Author: huboboe
Date: 2012-04-04 00:12
Back in the day when I was making reeds for a stable of 18 - 20 students as well as my own needs I could crank out a decent student reed in 10 minutes. Haven't been able to do that for a long time, but my procedure is pretty much the same. ( I make American style reeds, by the way.) Like Loree BF51I, I soak my cane in hot tap water for about 10 - 15 minutes then scrape a slope in the small end to let the string wrap off smoothly.
After wrapping the reed, I scrape a shallow U from about where the blend will start to the tip, removing most of the wood that is removed making the tip. Then I let the reed dry overnight without cutting it open. (Student reeds I just keep on chopping...) This allows the cane to get used to the stress of being wrapped around the tube and allows the tip to flatted more easily From here, my reed making varies from the traditional.

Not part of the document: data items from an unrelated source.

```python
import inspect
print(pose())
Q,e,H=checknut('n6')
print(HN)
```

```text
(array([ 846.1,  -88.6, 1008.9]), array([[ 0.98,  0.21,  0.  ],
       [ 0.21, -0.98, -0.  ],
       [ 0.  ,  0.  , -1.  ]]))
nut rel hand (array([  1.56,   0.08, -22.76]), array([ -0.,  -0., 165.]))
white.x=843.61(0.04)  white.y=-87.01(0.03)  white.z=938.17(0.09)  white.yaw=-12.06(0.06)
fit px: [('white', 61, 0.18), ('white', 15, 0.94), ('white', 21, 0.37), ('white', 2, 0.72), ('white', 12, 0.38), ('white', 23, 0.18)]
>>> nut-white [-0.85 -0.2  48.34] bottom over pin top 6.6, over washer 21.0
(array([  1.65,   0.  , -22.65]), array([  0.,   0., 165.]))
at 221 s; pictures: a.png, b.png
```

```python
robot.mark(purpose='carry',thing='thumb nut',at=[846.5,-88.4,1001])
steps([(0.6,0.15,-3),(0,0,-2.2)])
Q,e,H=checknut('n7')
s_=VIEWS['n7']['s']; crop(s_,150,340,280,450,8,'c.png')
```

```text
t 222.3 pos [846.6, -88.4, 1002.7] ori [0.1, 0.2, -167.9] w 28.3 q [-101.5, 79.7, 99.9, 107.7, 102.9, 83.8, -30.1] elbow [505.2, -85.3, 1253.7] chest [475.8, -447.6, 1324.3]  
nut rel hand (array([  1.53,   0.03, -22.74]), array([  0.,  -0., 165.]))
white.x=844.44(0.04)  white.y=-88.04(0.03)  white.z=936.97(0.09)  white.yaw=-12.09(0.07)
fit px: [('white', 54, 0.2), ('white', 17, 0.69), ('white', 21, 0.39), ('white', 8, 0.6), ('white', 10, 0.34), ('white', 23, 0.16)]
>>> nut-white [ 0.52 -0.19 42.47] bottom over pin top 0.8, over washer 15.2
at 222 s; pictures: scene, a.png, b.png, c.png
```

I saved and measured my best reeds for a number of years and found they all were very much like each other in architecture and in thickness of various places, so I cut (hee-hee) to the chase and establish a straight line square across the bark at 66 mm. This is the start of the blend into the tip. I then taper that cut square across the tip at the same slope as the center line of the blend will be. I usually do this stage dry as it gives a smoother finish and is less likely to tear off a corner. After the tip becomes so thin is starts to be flexible, I cut the tip open, leaving it long, insert the plaque (I like to use a contoured wooden plaque - it supports the arch of the cane and saves the knife) and continue to thin square across the tip until the slope of the center of the finished reed is achieved.
I then thin down the edges and towards the corners until the blend is finished, which gives a sort of pointy blend until I round it, but my knife never goes down the center of the blend again: that's done.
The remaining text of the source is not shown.